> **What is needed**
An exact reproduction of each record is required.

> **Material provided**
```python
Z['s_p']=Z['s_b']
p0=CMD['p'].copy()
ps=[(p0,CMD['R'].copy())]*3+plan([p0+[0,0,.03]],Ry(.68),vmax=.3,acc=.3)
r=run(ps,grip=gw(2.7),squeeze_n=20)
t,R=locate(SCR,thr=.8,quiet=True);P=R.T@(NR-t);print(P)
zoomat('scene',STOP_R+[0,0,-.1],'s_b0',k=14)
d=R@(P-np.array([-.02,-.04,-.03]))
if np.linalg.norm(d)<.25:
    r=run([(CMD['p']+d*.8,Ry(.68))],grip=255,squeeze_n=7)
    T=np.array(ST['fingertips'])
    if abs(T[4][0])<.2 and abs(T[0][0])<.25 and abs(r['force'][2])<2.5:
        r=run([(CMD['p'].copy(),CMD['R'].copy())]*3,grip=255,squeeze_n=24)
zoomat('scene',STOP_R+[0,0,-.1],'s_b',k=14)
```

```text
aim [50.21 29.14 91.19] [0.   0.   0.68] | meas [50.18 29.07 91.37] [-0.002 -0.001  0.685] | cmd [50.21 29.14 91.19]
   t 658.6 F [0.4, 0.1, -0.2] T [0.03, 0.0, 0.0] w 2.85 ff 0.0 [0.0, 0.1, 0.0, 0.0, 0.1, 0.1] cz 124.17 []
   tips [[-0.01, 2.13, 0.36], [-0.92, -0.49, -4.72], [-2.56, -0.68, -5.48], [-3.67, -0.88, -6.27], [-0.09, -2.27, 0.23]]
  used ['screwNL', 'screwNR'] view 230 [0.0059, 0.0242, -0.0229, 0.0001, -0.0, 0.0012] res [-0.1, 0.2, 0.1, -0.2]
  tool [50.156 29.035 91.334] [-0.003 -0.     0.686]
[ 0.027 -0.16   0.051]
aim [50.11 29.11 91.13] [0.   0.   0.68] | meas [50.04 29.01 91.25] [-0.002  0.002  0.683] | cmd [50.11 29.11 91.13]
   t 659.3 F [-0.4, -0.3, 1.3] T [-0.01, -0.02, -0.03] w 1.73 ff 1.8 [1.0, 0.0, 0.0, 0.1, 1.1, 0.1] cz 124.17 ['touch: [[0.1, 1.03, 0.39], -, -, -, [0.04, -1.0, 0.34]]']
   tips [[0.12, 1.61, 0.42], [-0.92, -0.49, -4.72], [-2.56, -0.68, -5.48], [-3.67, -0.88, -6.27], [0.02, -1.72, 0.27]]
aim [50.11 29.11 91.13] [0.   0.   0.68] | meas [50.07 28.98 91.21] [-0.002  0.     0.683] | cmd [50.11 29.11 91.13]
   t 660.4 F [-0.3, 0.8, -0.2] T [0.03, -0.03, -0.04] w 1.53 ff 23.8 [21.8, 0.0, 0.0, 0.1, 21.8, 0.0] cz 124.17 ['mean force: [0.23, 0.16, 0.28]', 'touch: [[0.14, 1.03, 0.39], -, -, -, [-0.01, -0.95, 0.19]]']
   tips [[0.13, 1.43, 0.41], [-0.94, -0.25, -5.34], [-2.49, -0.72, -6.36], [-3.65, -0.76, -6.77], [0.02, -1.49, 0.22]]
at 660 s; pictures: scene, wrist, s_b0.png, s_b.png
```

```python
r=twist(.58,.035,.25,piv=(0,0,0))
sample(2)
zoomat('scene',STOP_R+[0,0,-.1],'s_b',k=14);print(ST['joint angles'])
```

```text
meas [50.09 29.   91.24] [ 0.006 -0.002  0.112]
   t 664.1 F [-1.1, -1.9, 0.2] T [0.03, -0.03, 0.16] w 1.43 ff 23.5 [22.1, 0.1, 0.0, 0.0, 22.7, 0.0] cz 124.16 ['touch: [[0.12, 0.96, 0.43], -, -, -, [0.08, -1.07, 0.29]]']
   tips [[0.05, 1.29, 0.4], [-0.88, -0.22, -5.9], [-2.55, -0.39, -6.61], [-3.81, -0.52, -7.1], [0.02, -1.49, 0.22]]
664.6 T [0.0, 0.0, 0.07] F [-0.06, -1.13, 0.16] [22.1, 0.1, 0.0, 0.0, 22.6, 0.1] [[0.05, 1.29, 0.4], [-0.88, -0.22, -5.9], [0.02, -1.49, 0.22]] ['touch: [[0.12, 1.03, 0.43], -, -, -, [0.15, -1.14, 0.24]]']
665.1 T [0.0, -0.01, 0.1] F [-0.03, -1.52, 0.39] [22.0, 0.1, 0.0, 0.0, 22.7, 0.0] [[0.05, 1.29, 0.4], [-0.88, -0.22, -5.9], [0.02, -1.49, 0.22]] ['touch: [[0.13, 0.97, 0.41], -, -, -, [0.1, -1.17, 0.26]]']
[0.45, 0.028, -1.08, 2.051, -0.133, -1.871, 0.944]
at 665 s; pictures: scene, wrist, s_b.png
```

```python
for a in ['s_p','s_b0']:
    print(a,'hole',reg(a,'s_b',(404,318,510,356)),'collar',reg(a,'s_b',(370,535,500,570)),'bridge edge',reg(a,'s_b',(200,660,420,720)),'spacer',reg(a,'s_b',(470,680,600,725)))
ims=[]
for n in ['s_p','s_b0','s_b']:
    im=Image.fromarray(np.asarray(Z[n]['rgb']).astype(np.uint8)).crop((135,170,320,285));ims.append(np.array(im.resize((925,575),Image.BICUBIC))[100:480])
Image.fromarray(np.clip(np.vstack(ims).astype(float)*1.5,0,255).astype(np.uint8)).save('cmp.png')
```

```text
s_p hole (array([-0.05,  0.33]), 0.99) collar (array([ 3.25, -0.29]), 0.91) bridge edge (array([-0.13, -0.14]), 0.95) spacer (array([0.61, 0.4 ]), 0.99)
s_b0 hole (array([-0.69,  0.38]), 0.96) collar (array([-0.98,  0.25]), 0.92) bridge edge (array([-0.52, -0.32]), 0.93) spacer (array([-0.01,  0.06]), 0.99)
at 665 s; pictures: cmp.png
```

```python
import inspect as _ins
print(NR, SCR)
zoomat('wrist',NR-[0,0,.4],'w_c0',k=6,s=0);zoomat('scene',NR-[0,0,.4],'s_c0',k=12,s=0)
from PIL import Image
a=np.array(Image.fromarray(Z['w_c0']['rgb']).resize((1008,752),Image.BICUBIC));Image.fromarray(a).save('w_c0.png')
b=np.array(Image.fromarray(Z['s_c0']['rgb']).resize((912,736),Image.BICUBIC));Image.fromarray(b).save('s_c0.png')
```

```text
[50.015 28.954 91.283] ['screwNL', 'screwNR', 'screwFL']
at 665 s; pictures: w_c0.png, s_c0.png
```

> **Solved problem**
```python
Z['s_p']=Z['s_b']
p0=CMD['p'].copy()
ps=[(p0,CMD['R'].copy())]*3+plan([p0+[0,0,.03]],Ry(.68),vmax=.3,acc=.3)
r=run(ps,grip=gw(2.7),squeeze_n=20)
t,R=locate(SCR,thr=.8,quiet=True);P=R.T@(NR-t);print(P)
zoomat('scene',STOP_R+[0,0,-.1],'s_b0',k=14)
d=R@(P-np.array([-.02,-.04,-.03]))
if np.linalg.norm(d)<.25:
    r=run([(CMD['p']+d*.8,Ry(.68))],grip=255,squeeze_n=7)
    T=np.array(ST['fingertips'])
    if abs(T[4][0])<.2 and abs(T[0][0])<.25 and abs(r['force'][2])<2.5:
        r=run([(CMD['p'].copy(),CMD['R'].copy())]*3,grip=255,squeeze_n=24)
zoomat('scene',STOP_R+[0,0,-.1],'s_b',k=14)
```

```text
aim [50.21 29.14 91.19] [0.   0.   0.68] | meas [50.18 29.07 91.37] [-0.002 -0.001  0.685] | cmd [50.21 29.14 91.19]
   t 658.6 F [0.4, 0.1, -0.2] T [0.03, 0.0, 0.0] w 2.85 ff 0.0 [0.0, 0.1, 0.0, 0.0, 0.1, 0.1] cz 124.17 []
   tips [[-0.01, 2.13, 0.36], [-0.92, -0.49, -4.72], [-2.56, -0.68, -5.48], [-3.67, -0.88, -6.27], [-0.09, -2.27, 0.23]]
  used ['screwNL', 'screwNR'] view 230 [0.0059, 0.0242, -0.0229, 0.0001, -0.0, 0.0012] res [-0.1, 0.2, 0.1, -0.2]
  tool [50.156 29.035 91.334] [-0.003 -0.     0.686]
[ 0.027 -0.16   0.051]
aim [50.11 29.11 91.13] [0.   0.   0.68] | meas [50.04 29.01 91.25] [-0.002  0.002  0.683] | cmd [50.11 29.11 91.13]
   t 659.3 F [-0.4, -0.3, 1.3] T [-0.01, -0.02, -0.03] w 1.73 ff 1.8 [1.0, 0.0, 0.0, 0.1, 1.1, 0.1] cz 124.17 ['touch: [[0.1, 1.03, 0.39], -, -, -, [0.04, -1.0, 0.34]]']
   tips [[0.12, 1.61, 0.42], [-0.92, -0.49, -4.72], [-2.56, -0.68, -5.48], [-3.67, -0.88, -6.27], [0.02, -1.72, 0.27]]
aim [50.11 29.11 91.13] [0.   0.   0.68] | meas [50.07 28.98 91.21] [-0.002  0.     0.683] | cmd [50.11 29.11 91.13]
   t 660.4 F [-0.3, 0.8, -0.2] T [0.03, -0.03, -0.04] w 1.53 ff 23.8 [21.8, 0.0, 0.0, 0.1, 21.8, 0.0] cz 124.17 ['mean force: [0.23, 0.16, 0.28]', 'touch: [[0.14, 1.03, 0.39], -, -, -, [-0.01, -0.95, 0.19]]']
   tips [[0.13, 1.43, 0.41], [-0.94, -0.25, -5.34], [-2.49, -0.72, -6.36], [-3.65, -0.76, -6.77], [0.02, -1.49, 0.22]]
at 660 s; pictures: scene, wrist, s_b0.png, s_b.png
```

```python
r=twist(.58,.035,.25,piv=(0,0,0))
sample(2)
zoomat('scene',STOP_R+[0,0,-.1],'s_b',k=14);print(ST['joint angles'])
```

```text
meas [50.09 29.   91.24] [ 0.006 -0.002  0.112]
   t 664.1 F [-1.1, -1.9, 0.2] T [0.03, -0.03, 0.16] w 1.43 ff 23.5 [22.1, 0.1, 0.0, 0.0, 22.7, 0.0] cz 124.16 ['touch: [[0.12, 0.96, 0.43], -, -, -, [0.08, -1.07, 0.29]]']
   tips [[0.05, 1.29, 0.4], [-0.88, -0.22, -5.9], [-2.55, -0.39, -6.61], [-3.81, -0.52, -7.1], [0.02, -1.49, 0.22]]
664.6 T [0.0, 0.0, 0.07] F [-0.06, -1.13, 0.16] [22.1, 0.1, 0.0, 0.0, 22.6, 0.1] [[0.05, 1.29, 0.4], [-0.88, -0.22, -5.9], [0.02, -1.49, 0.22]] ['touch: [[0.12, 1.03, 0.43], -, -, -, [0.15, -1.14, 0.24]]']
665.1 T [0.0, -0.01, 0.1] F [-0.03, -1.52, 0.39] [22.0, 0.1, 0.0, 0.0, 22.7, 0.0] [[0.05, 1.29, 0.4], [-0.88, -0.22, -5.9], [0.02, -1.49, 0.22]] ['touch: [[0.13, 0.97, 0.41], -, -, -, [0.1, -1.17, 0.26]]']
[0.45, 0.028, -1.08, 2.051, -0.133, -1.871, 0.944]
at 665 s; pictures: scene, wrist, s_b.png
```

```python
for a in ['s_p','s_b0']:
    print(a,'hole',reg(a,'s_b',(404,318,510,356)),'collar',reg(a,'s_b',(370,535,500,570)),'bridge edge',reg(a,'s_b',(200,660,420,720)),'spacer',reg(a,'s_b',(470,680,600,725)))
ims=[]
for n in ['s_p','s_b0','s_b']:
    im=Image.fromarray(np.asarray(Z[n]['rgb']).astype(np.uint8)).crop((135,170,320,285));ims.append(np.array(im.resize((925,575),Image.BICUBIC))[100:480])
Image.fromarray(np.clip(np.vstack(ims).astype(float)*1.5,0,255).astype(np.uint8)).save('cmp.png')
```

```text
s_p hole (array([-0.05,  0.33]), 0.99) collar (array([ 3.25, -0.29]), 0.91) bridge edge (array([-0.13, -0.14]), 0.95) spacer (array([0.61, 0.4 ]), 0.99)
s_b0 hole (array([-0.69,  0.38]), 0.96) collar (array([-0.98,  0.25]), 0.92) bridge edge (array([-0.52, -0.32]), 0.93) spacer (array([-0.01,  0.06]), 0.99)
at 665 s; pictures: cmp.png
```

```python
import inspect as _ins
print(NR, SCR)
zoomat('wrist',NR-[0,0,.4],'w_c0',k=6,s=0);zoomat('scene',NR-[0,0,.4],'s_c0',k=12,s=0)
from PIL import Image
a=np.array(Image.fromarray(Z['w_c0']['rgb']).resize((1008,752),Image.BICUBIC));Image.fromarray(a).save('w_c0.png')
b=np.array(Image.fromarray(Z['s_c0']['rgb']).resize((912,736),Image.BICUBIC));Image.fromarray(b).save('s_c0.png')
```

```text
[50.015 28.954 91.283] ['screwNL', 'screwNR', 'screwFL']
at 665 s; pictures: w_c0.png, s_c0.png
```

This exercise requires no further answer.